ベトナムのバフェット指標を見てみます。※出所:Global Note、Global Note、World Federation of Exchangesのデータより管理者作成
2008年末、リーマンショック後の世界的に株式が割安だった頃、ベトナムのバフェット指標は、
0.1
程度でした。
時価総額がGDPの10%程度しかない、市場規模(時価総額)が経済規模(名目GDP)に比べて極めて小さい状態だったといえます。
その後、株価はリバウンドし時価総額はGDPの25%程度まで上昇しますが、欧州債務危機などもありまた15%程度まで低下。

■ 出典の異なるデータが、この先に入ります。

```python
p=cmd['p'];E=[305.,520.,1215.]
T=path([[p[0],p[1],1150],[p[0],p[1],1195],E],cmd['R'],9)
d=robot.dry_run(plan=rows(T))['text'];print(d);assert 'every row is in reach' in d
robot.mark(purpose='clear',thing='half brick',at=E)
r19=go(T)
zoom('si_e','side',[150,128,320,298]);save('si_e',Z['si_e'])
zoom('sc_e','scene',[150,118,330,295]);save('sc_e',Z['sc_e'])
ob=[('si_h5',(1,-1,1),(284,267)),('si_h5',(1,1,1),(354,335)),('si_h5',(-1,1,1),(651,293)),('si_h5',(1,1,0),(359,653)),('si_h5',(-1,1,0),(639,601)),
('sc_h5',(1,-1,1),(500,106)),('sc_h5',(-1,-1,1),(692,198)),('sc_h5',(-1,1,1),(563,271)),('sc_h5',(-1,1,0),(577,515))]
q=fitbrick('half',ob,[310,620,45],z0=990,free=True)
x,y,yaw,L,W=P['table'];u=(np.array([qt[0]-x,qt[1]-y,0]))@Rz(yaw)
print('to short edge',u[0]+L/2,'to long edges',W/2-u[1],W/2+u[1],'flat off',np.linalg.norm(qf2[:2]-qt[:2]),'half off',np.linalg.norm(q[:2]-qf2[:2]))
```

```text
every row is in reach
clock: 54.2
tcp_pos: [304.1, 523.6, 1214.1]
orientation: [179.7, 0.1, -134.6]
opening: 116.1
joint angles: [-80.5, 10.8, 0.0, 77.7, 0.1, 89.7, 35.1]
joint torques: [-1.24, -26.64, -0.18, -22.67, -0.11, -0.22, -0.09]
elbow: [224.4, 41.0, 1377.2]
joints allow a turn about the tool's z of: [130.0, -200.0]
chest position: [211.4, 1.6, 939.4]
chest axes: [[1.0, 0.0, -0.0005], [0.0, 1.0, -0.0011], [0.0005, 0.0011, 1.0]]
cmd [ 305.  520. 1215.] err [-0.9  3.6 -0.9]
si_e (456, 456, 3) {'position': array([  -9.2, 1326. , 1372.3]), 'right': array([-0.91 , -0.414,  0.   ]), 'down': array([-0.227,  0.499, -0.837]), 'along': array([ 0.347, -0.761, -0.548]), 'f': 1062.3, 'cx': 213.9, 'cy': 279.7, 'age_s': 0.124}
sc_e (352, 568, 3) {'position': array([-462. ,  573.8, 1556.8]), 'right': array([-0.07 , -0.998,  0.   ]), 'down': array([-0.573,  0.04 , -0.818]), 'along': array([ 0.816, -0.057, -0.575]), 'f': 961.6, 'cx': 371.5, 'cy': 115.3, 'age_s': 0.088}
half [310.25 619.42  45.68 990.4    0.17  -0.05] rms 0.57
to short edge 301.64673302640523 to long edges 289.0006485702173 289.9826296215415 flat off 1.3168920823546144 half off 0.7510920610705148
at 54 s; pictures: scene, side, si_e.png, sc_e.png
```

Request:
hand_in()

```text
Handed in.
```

2016年にようやく30%超え、超えたと思ったら2017年は一気に
0.6
近くまで急上昇。
現在のベトナム株式市場の活況がうかがえます。
※出所:Global Note、Global Note、World Federation of Exchangesのデータより管理者作成
ベトナムの株価は割安か?
バフェット指標を見る限り、個人的には現在の「0.6」程度の水準は過去からの推移を重視すると、
少なくとも割安ではなさそう
と推測します。
もし、今後、世界的なリスクオフ相場が来れば、ベトナムのバフェット指標は
0.4以下
場合によっては
0.15~0.3
程度まで急落するかもしれません。
もちろんリスクオフ相場が来ず、今の勢いで伸びていく可能性も十分あります。
わたしの投資スタンスにしっくりくる、個人的な意見に過ぎません。
おわりに
ベトナムの時価総額は2017年12月末で1265億ドル程度、1ドル110円とすると、ざっと
14兆円
です。
米国の時価総額は、ニューヨーク市場とナスダックを足すと、2017.12月末で約32.1兆ドル、ざっと3530兆円。
ベトナムの250倍以上になります。
また14兆円という数字は、トヨタ自動車の時価総額(約25兆円)に遠く及ばず、三菱UFJフィナンシャル・グループ(約12兆円)より少し多いくらいの金額です。
「小さいから悪い、だめだ」といいたいわけでなく、短期的なベトナム株ブーム、盛り上がりで少し多めの資金が一気に入って、その後一気に抜けることがあれば、ベトナム市場の変動は大きくなりやすく、思わぬ変動でパニクらない心の準備は必要かと思われます。